Não seria mais inteligente se a ânsia de querer mais entre braços, entre pernas, entre corpos, compostos de carbono fosse apenas massa vazia que tanto quero consumir. Ar respirável, entre sôfregas luzes de um pensar desmedido a que os meus dedos não se dão e muito menos acompanham, de novo, este já tão familiar não sei quê que me tira o sono. E que vontade tenho, ai que vontade tenho de me rasgar entre lenços à beira do cais, num adeus sem regresso, sem retorno ao corpo. Ai que vontade me molha os ossos de tão longe me sinto de catalogar qualquer coisa que saia de mim. E certa estou, para além de mim, existir outra, e outro, e outras, e tantos outros. E a vontade aperta-me o peito, e aqui, no frio da barriga, e mais aqui, que tanto calor sinto transpirar tão casta e segura figura criadora, tão escrava de mim.

Mais que temperatura, é alma febril trespassando a carne, e que o faço tão bem, vibrando tão comedida no gozo para fora e apenas sinto o papel, e entre os dedos a caneta. Aperto-a, violo a folha humedecendo o mais querer furá-la, queimá-la na saliva de me sentir tão viva e possessa.

Vem para baixo comigo que não te quero sem som, não te toco sem luz e a mácula aliena-me a máscara de verter-me por completo no teu rosto. Não alcanço o limite e nem assim me deixo ficar, mas assento, e sinto. Ai como sinto, entre os suspiros que o estar sozinha me dá. Consta-me que nada mais ofereces que existir entre a tua pele e as curvas do teu corpo, mas sabes como lamber o dia, distorcer as formas do meu ser, indefinindo-me a um estar mais além do concreto.

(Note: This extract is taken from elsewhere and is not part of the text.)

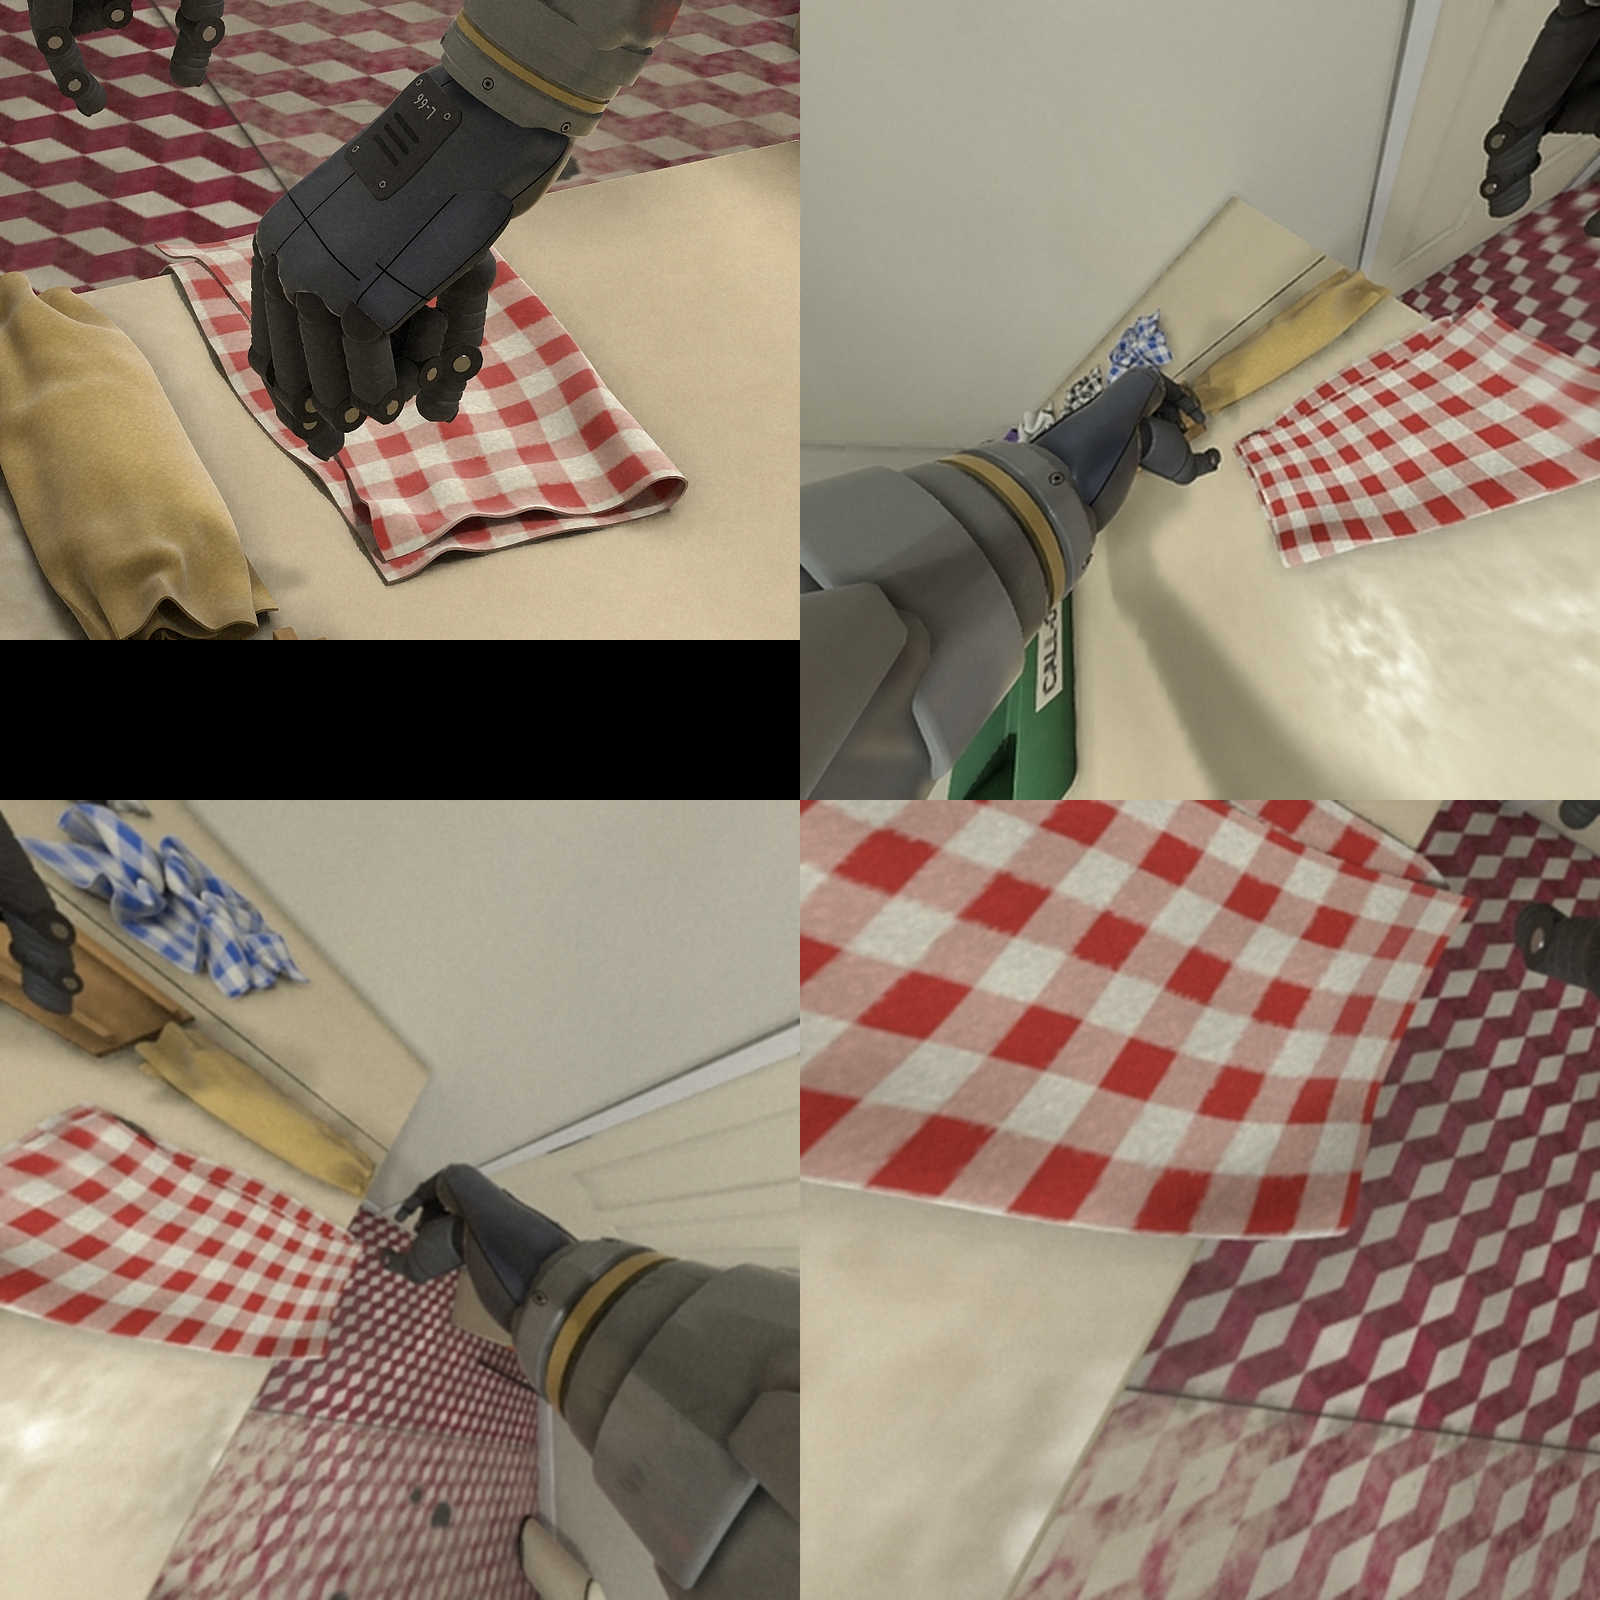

Lutas sem luto, sem remorso de te aleijares nessas farpas cuspidas a tanto fervor da latente vontade, e tão valiosa é essa língua de ouro, e tão brilhante me tornas quando me conduzes assim, daqui para ali. Dá-me o teu sorriso enquanto o teu ocaso é para dentro de mim, e tão fundo consegues ir, tão real te sinto que poderia afirmar que somos mais que um. Enquanto os teus dedos tentam parar a minha enxurrada, os meus comprimem-te a raiz do mal, e tão bem te desejo na maldade de me esventrares até nem pergaminho existir que denuncie que algum dia tenhamos existido.

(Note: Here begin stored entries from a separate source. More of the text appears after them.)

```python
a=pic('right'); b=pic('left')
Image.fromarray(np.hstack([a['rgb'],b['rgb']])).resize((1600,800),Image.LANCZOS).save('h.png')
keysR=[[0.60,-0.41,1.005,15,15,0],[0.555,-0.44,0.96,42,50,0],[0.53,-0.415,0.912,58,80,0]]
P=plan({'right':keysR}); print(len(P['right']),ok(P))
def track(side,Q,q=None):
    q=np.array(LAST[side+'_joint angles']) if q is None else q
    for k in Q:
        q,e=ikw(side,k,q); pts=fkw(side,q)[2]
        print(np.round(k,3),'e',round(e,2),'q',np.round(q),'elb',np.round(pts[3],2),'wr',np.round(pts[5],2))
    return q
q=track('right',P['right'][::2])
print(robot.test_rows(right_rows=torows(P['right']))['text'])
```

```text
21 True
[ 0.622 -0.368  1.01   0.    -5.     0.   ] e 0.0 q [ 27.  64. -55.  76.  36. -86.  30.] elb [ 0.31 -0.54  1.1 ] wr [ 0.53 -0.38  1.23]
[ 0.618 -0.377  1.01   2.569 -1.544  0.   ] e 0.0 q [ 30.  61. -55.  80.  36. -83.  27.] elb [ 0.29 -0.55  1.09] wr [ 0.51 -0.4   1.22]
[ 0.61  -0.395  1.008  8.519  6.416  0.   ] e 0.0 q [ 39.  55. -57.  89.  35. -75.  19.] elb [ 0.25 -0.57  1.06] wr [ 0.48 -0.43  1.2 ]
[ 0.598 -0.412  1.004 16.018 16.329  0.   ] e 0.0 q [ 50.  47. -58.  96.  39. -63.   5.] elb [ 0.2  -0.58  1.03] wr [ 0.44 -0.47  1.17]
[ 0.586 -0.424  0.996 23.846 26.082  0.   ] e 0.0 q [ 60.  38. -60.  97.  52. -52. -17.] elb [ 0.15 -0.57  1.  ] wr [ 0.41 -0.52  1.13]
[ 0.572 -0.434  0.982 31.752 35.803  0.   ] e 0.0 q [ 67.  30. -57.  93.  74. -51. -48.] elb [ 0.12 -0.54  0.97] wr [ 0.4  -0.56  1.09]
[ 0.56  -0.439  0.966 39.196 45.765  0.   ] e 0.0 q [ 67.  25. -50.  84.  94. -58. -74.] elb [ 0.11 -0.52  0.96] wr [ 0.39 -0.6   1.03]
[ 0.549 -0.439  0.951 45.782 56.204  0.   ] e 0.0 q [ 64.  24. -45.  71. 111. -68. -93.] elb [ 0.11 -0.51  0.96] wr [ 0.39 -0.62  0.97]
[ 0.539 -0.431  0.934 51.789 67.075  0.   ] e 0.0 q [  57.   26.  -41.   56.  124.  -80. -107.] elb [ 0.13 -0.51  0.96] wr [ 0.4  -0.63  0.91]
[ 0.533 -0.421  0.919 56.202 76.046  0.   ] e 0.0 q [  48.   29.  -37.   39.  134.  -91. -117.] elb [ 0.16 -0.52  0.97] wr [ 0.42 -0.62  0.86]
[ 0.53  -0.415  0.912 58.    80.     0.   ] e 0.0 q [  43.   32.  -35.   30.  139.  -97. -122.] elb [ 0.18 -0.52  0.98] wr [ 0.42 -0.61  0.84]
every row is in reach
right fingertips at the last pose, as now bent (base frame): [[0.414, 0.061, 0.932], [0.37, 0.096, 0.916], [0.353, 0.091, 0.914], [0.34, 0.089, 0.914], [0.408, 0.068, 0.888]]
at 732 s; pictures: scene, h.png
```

Entre as nuvens queimadas, o céu tinge-se de vermelho teu nome, sede vestida a teu sonho, e com a fome dos homens regozijas. De escassez minas a minha vontade, porque mais te quero pintar. Tanta vontade tenho por sentir que me esgoto, quanto mais te dou à boca a minha figura diluída a transparências ocultas. Gota perdida no canto dos teus lábios, noutros meus, e meus são, sendo teus apenas. Fala-me na tua lábia, fingindo a mordaça ser um acessório para me dizeres tua, desnuda, permuta de veia para artéria, da noite para o dia.

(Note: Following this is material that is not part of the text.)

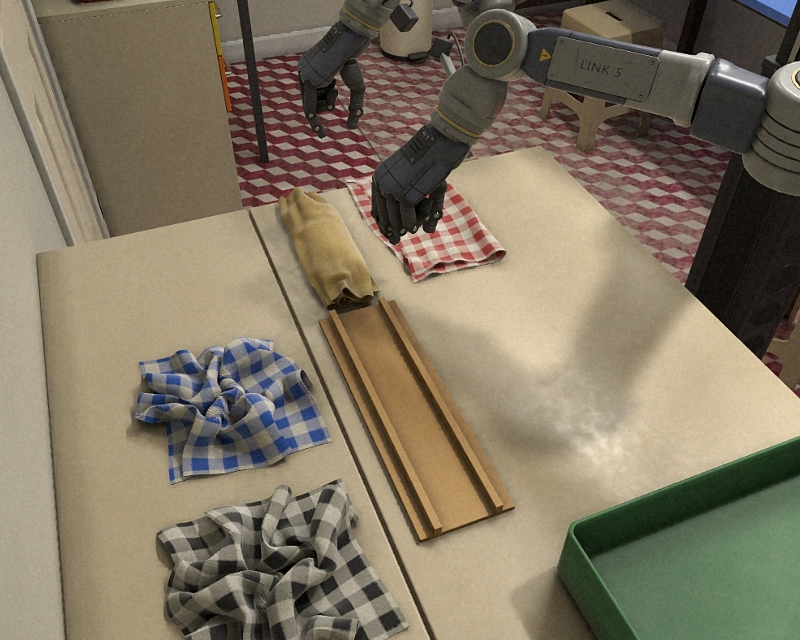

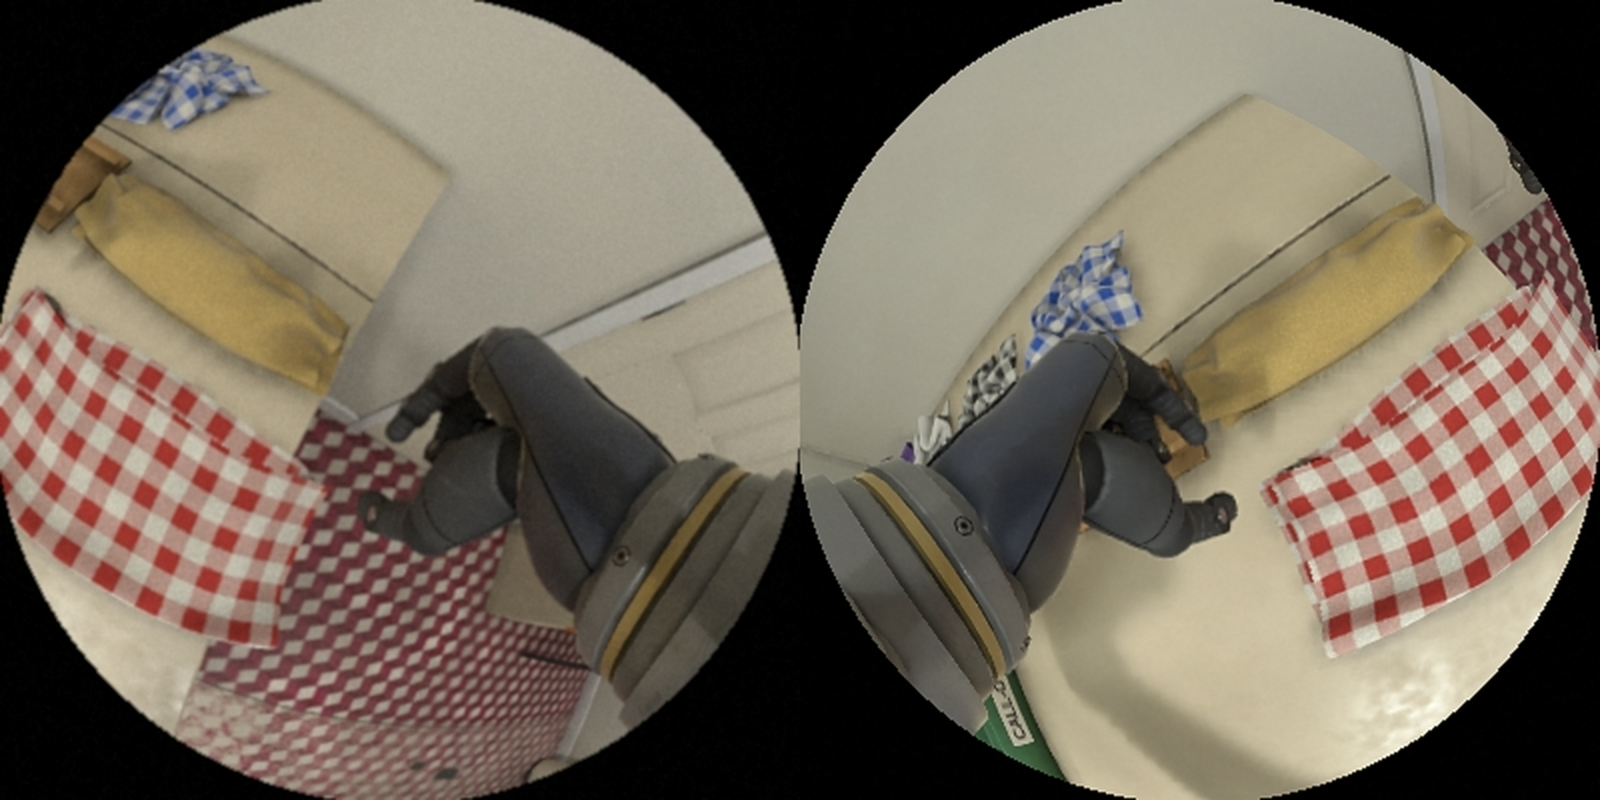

A verdade é a tua vontade transcrita na pele, no teu cheiro nocturno. Um lobo que sonha com o mundo dos homens, entre as luzes da cidade e a terra fria da floresta. A vontade impera em fazer-te mais que meu, a vontade de ser tua, a vontade de te esquecer em cada linha que passa no percalço de tropeçar num galho, e com o ruído violo o silêncio, esquivares-te na bruma que o teu pêlo emana. Com o resto de homem guardado e quase desvanecido em ti, camuflado nas horas pardas das sombras, sou a tua espera, a fera, esfera de cristal que te vê. Lendo-te a sina, desejo tão maldito quanto as palavras que não existem, sem te acabar em cada fim, não pares de me querer somente tua. Actua na tua, mexe-me por dentro, onde sou crua, aqui onde tu és... só tu.